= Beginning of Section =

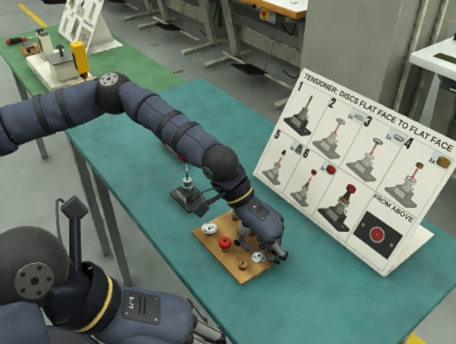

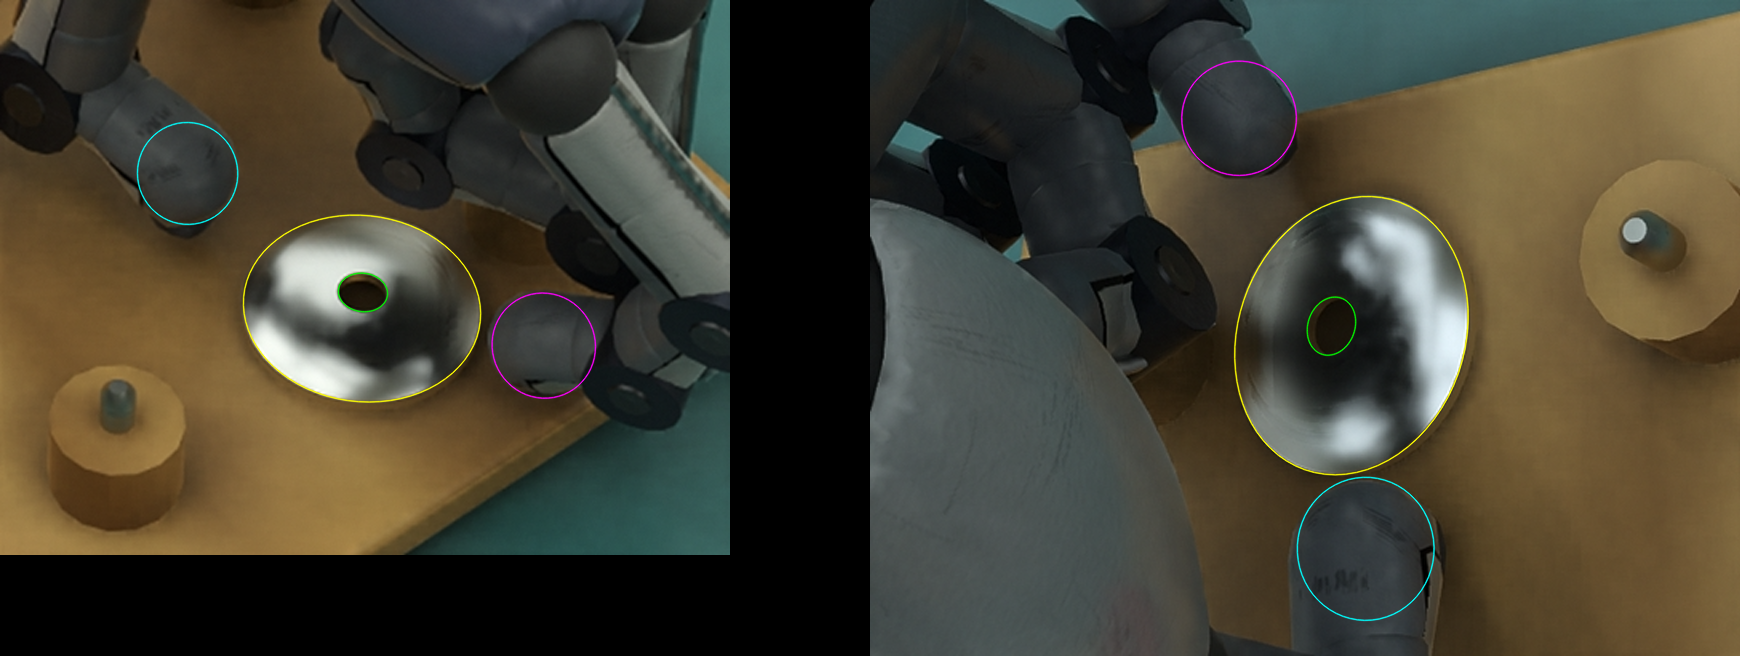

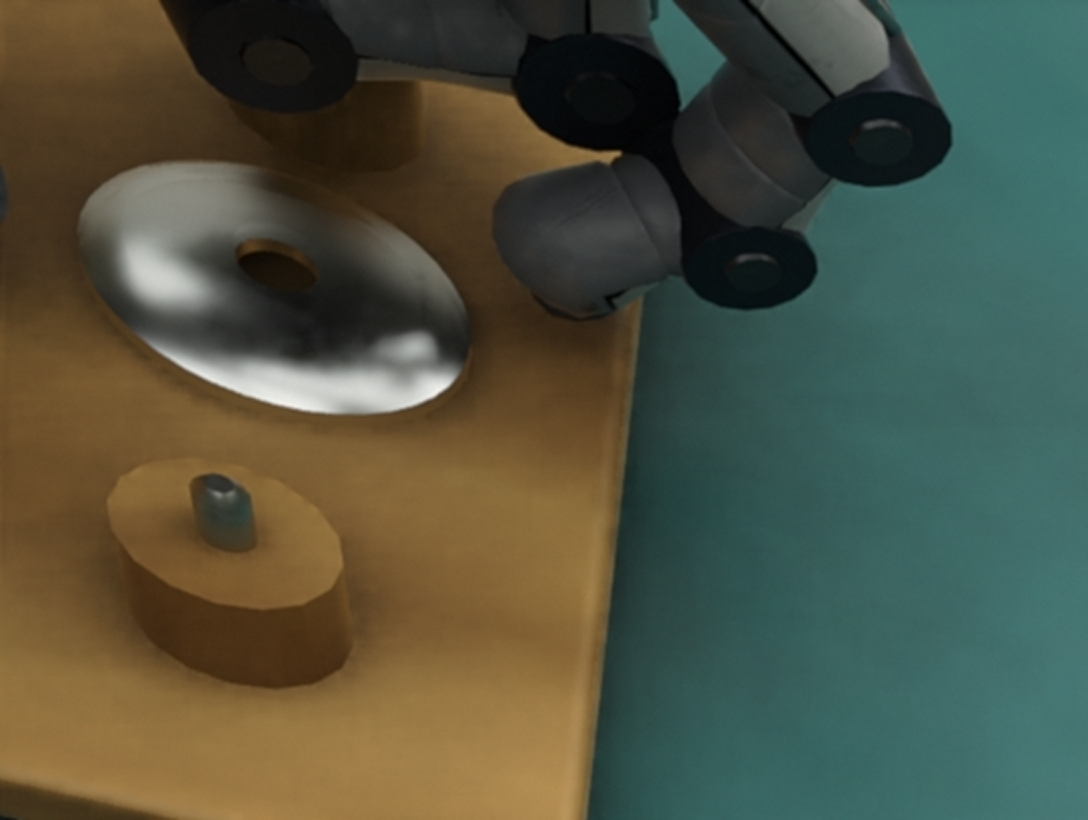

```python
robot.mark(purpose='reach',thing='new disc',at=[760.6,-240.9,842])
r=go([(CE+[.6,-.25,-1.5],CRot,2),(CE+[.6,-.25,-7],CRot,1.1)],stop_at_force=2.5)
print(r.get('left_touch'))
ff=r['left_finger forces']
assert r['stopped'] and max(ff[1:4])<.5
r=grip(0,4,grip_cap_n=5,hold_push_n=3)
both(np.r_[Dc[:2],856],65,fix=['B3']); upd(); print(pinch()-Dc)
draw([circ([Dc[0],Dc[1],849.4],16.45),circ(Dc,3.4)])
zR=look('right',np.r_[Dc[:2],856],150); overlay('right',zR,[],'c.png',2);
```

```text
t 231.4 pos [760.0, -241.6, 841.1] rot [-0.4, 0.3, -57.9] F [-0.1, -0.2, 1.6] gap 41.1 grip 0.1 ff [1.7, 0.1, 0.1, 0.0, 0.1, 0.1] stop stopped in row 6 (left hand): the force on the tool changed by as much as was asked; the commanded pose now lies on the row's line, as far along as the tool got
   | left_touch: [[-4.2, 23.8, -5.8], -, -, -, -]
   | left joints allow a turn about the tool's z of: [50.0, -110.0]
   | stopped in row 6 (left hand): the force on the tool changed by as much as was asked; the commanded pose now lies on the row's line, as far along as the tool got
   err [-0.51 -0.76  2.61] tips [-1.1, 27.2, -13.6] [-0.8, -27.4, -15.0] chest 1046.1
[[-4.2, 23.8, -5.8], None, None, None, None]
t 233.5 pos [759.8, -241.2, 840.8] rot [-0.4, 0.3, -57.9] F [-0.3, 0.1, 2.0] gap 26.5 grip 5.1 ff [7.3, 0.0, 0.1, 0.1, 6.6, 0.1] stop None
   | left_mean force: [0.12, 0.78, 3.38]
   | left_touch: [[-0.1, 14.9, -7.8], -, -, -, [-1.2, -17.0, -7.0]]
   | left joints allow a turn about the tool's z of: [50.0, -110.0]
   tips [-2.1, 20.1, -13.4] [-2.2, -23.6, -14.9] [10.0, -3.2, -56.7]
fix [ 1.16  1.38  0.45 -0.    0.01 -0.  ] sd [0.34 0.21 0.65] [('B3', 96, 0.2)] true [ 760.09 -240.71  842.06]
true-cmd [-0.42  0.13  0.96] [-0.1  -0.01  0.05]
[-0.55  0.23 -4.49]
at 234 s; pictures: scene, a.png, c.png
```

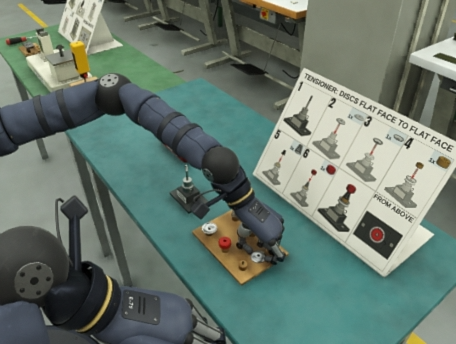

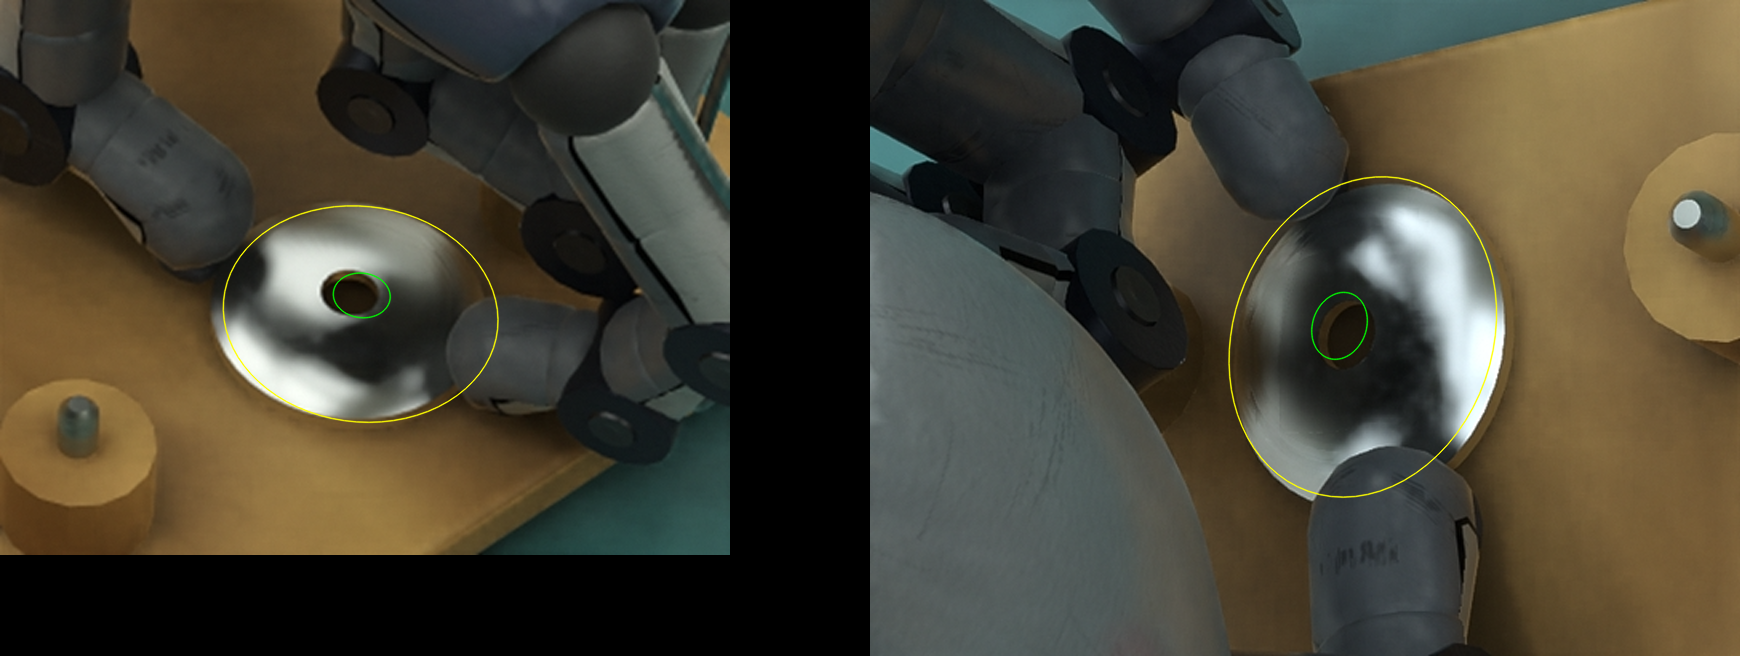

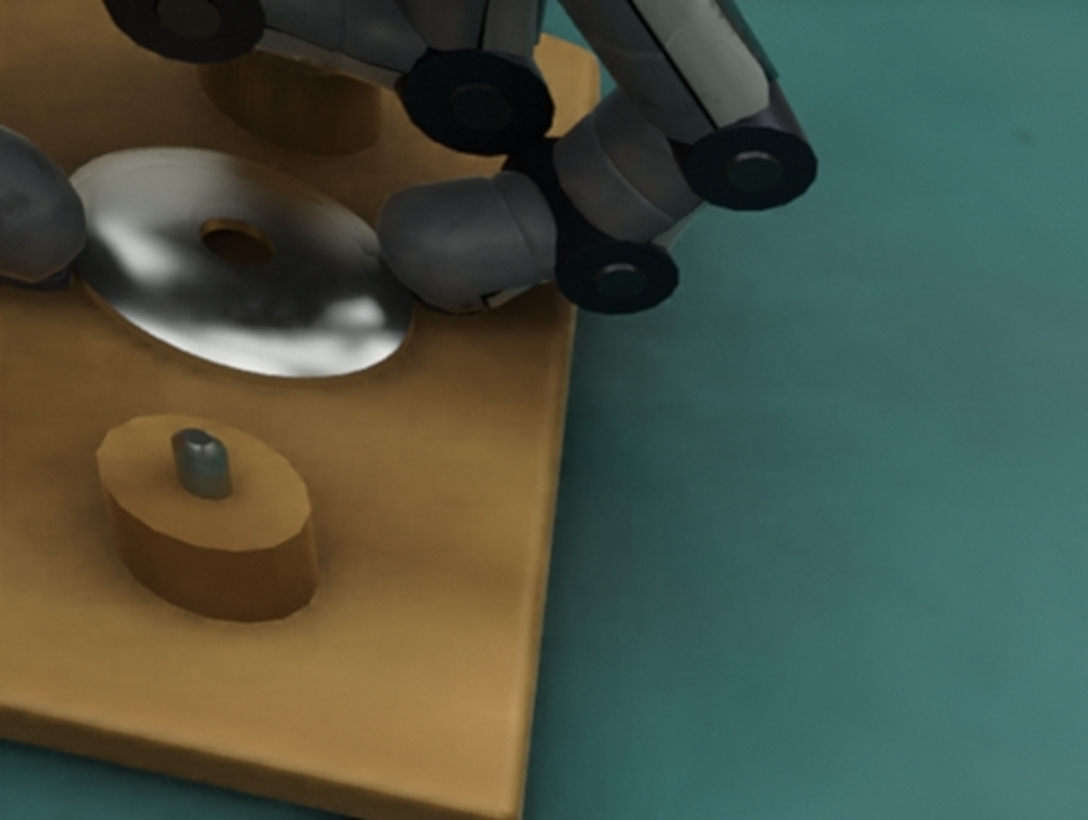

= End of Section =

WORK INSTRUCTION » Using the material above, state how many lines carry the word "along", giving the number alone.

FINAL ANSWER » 2